Я забралась на одну из скамей и свернулась на ней калачиком, пытаясь хоть как-то избавиться от холода. На полу остались следы крови, смазанной лентой тянувшиеся от самого алтаря. Может быть, так я умру гораздо раньше, — пронеслось в голове. — Засну и медленно выпущу свою душу вместе с кровью. Это будет не так страшно».

Но потом внутри меня что-то содрогнулось. Нет, мне нельзя умирать! Нужно бежать как можно дальше… Нужно… Нужно уби… Убежать…

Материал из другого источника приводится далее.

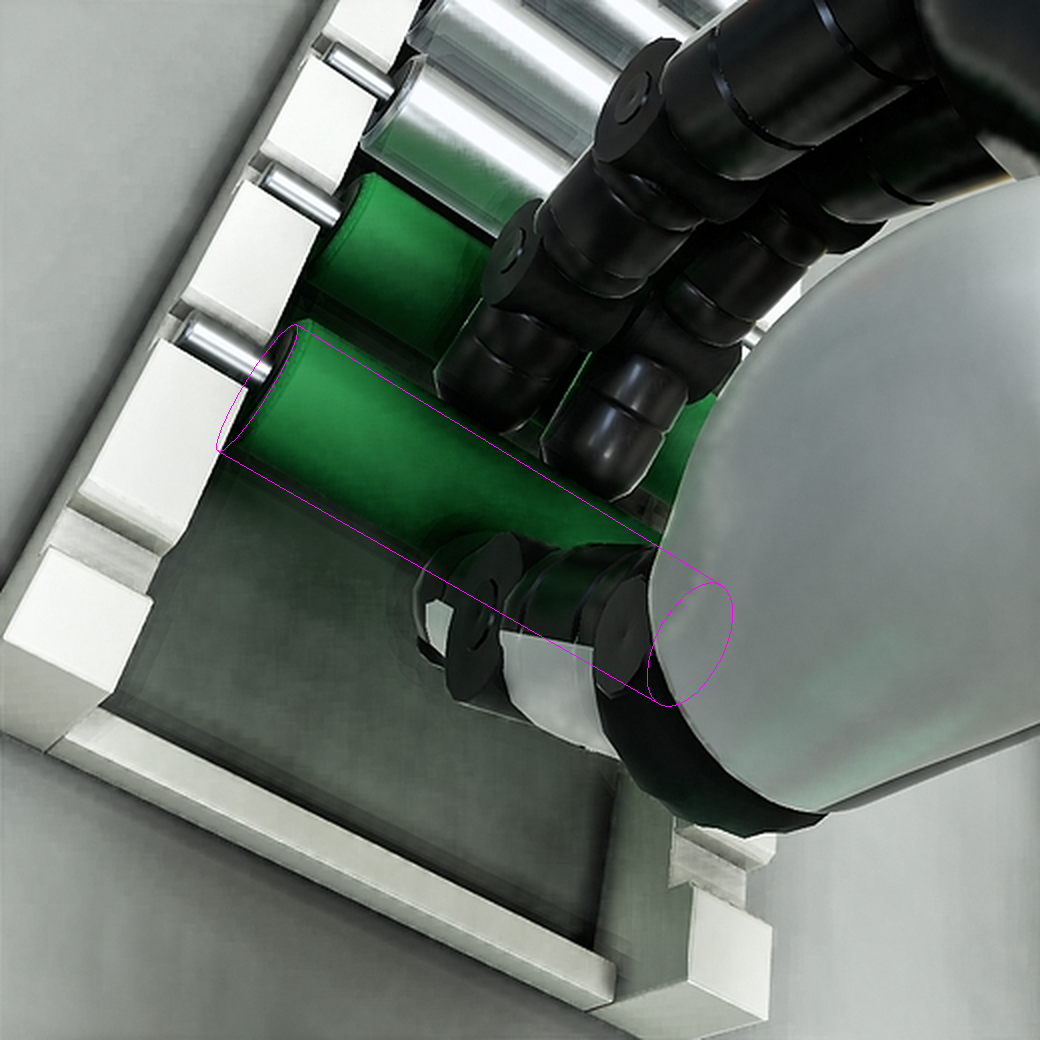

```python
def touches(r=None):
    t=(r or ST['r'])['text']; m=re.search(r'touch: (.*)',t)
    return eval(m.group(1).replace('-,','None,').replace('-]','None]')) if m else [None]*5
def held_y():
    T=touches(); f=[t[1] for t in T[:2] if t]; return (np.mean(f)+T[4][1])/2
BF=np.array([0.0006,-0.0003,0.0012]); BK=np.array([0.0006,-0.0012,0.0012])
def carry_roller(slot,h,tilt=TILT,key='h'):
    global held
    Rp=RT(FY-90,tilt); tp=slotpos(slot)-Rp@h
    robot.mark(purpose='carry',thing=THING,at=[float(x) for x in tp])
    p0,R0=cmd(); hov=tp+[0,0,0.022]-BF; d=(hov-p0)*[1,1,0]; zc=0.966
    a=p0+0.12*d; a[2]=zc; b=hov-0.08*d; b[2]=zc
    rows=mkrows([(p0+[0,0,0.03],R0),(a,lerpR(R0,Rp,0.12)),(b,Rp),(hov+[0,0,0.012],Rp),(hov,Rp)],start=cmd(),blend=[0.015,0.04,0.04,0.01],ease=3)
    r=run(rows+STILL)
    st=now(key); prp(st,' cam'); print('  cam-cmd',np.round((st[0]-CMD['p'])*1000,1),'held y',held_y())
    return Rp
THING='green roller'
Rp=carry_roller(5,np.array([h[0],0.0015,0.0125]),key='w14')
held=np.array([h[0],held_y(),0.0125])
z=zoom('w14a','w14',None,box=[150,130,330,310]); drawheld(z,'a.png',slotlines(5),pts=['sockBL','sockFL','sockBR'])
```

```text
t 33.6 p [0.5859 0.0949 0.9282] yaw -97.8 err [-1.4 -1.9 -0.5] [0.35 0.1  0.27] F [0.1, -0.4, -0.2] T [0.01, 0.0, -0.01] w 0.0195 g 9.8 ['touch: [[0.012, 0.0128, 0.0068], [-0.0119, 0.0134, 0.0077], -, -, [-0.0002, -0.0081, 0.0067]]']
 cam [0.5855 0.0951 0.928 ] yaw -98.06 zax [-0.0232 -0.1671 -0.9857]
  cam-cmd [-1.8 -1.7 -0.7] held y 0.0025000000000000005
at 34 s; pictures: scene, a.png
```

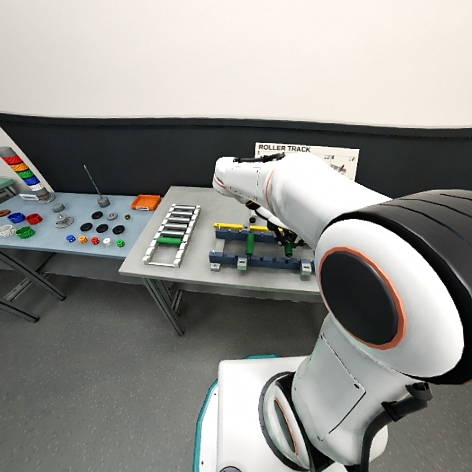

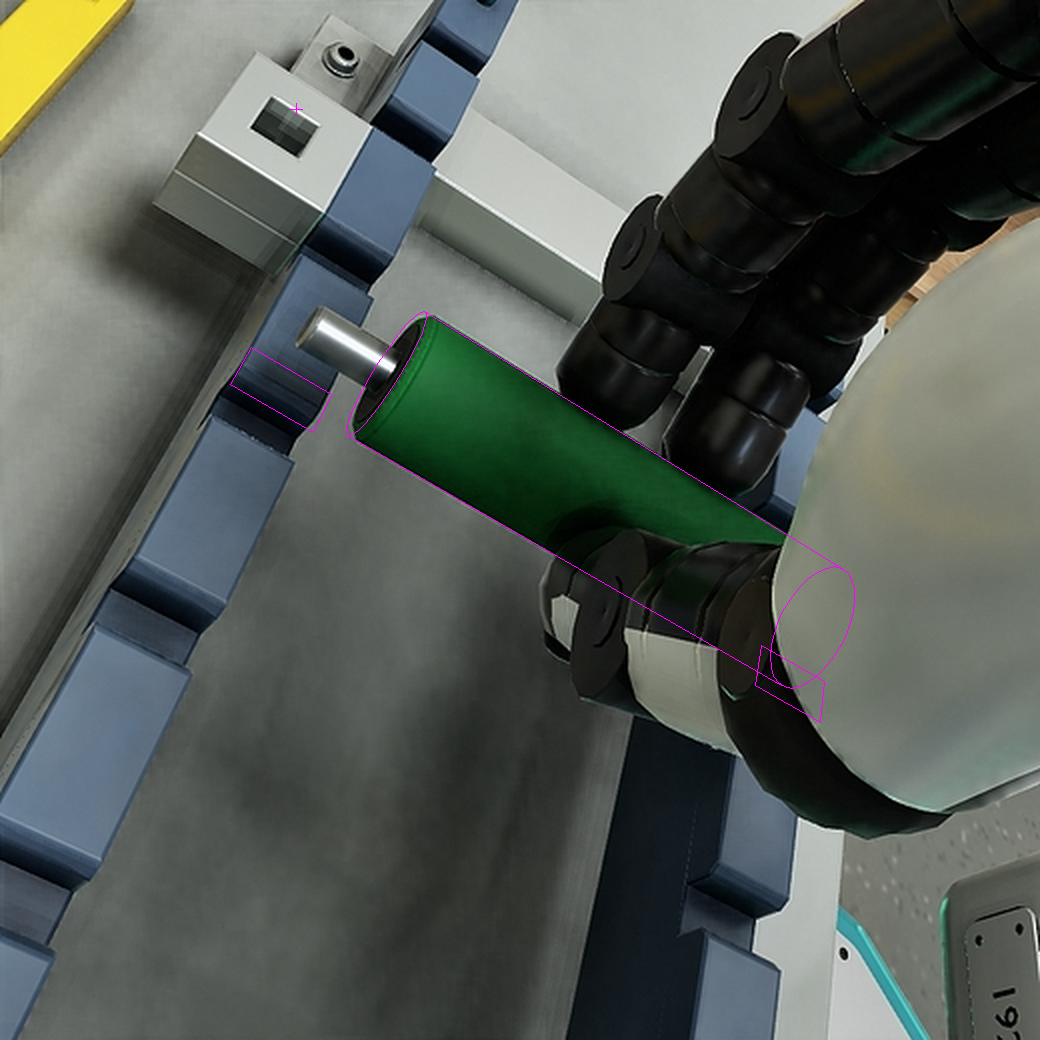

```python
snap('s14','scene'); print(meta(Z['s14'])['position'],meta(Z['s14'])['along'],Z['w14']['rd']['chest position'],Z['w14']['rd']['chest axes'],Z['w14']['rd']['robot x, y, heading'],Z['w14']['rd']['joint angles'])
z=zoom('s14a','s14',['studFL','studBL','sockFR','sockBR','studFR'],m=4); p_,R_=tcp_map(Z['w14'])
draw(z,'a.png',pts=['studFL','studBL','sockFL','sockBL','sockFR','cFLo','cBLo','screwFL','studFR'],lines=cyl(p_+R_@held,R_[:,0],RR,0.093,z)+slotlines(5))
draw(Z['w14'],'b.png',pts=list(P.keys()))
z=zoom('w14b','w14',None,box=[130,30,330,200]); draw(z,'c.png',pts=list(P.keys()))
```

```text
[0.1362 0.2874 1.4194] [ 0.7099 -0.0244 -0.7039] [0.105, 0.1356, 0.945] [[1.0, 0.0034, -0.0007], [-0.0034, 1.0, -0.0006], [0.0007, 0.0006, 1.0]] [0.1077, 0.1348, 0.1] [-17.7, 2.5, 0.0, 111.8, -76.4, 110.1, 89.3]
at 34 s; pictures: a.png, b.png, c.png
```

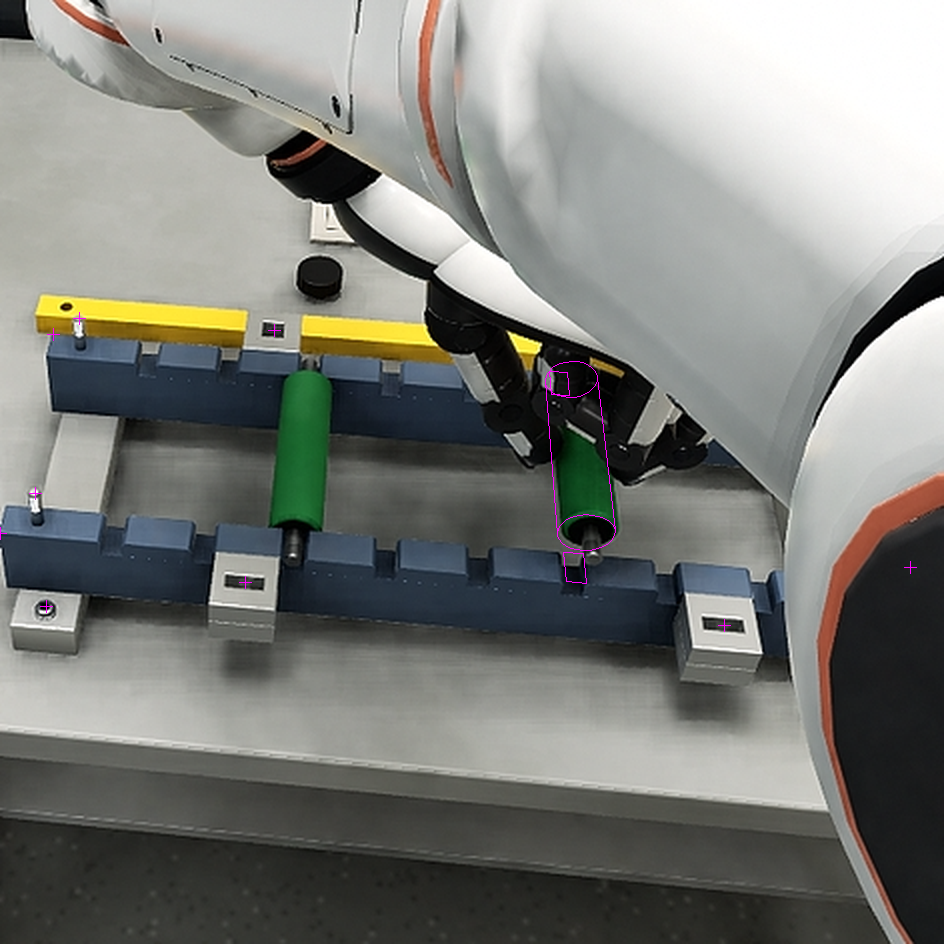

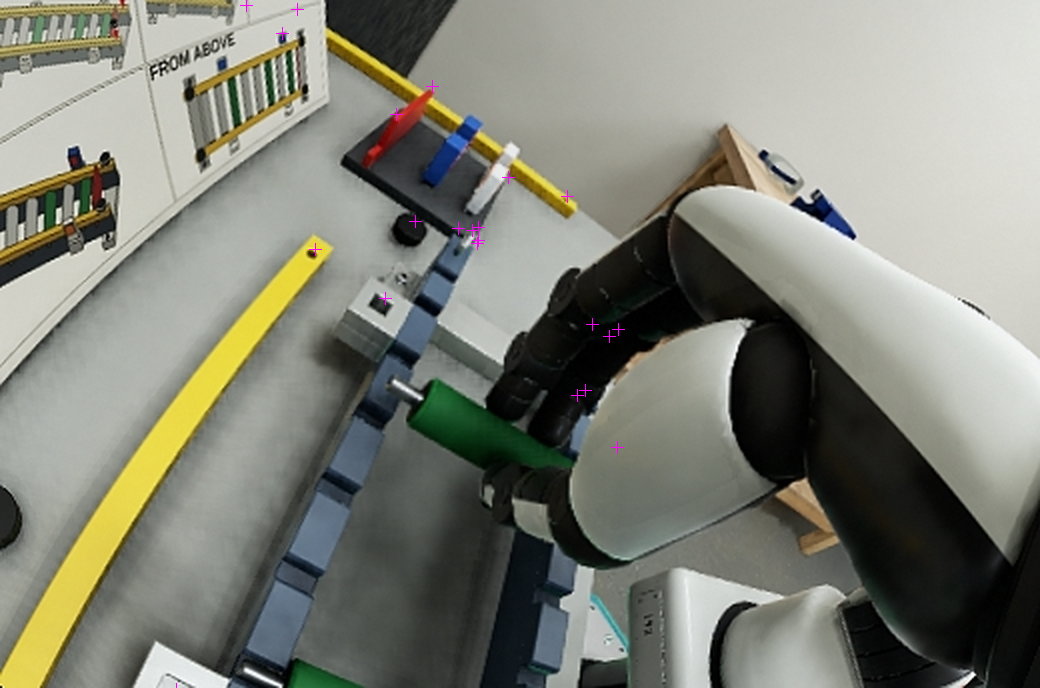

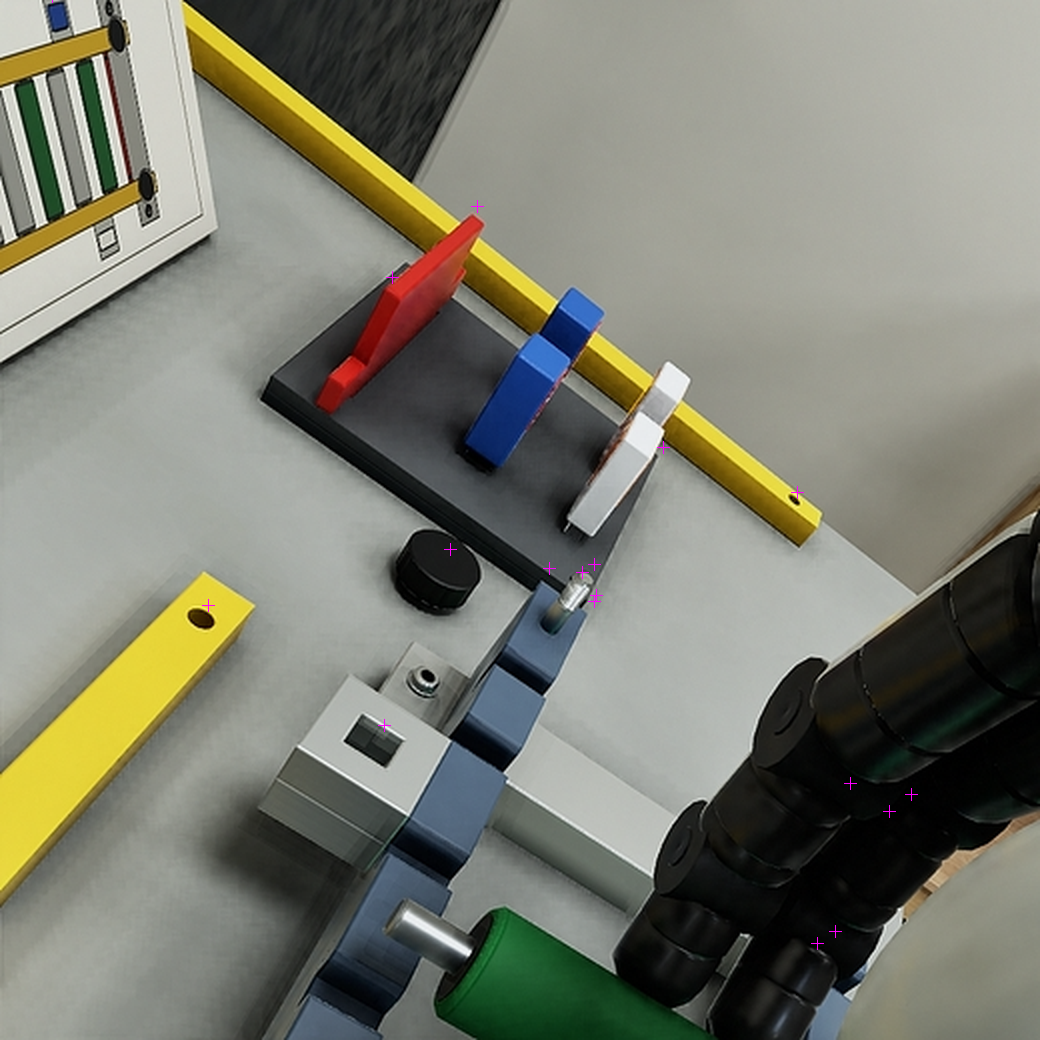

Во сне меня мучили кошмары. Я видела искаженное лицо Дотти, а потом смотрела на себя в зеркало, и мое лицо приобретало такую же кошмарную ухмыляющуюся гримасу. Мне снился лес, растущая между деревьями тень. Она приближалась, и из ее черноты постепенно появлялась фигура отца Генри. Он тянул ко мне костлявые пальцы и что-то пронзительно кричал. А из земли под его ногами, раскидывая листья и комья в разные стороны, появлялись грязные девичьи руки. Они перебирали пальцами и пытались ухватить его за полы плаща. Отец Генри презрительно отпихивал их ногами и, склонив голову набок, уже не кричал, а весело улыбался мне. Я кричала и просыпалась в холодном лихорадочном поту, задыхаясь от собственного ужаса.

Вечерело. Багровые лучи постепенно гасли, оставляя последние кровавые следы на стенах. Церковь заполнялась тенями. Они пробирались по белым стенам, волнами накатывали на скамьи, тянулись к алтарю. Мрак исходил отовсюду, и только несколько свечек нервно колыхались впереди, окрашивая пространство огненно-рыжими красками. Было тихо и одиноко.

Когда стало понятно, что за окном опустилась глубокая ночь, я чуть было не поддалась глупой и нечестивой надежде. Может, их всех уже пожрало то самое зло, и меня теперь никто не тронет? Я тут же одернула себя за такие черные мысли, но не могла не признать, что на мгновение почувствовала облегчение. Но потом…

Потом я вдруг вообразила, каково это — остаться здесь совсем одной, связанной, истекающей кровью, один на один с неизвестным мне существом.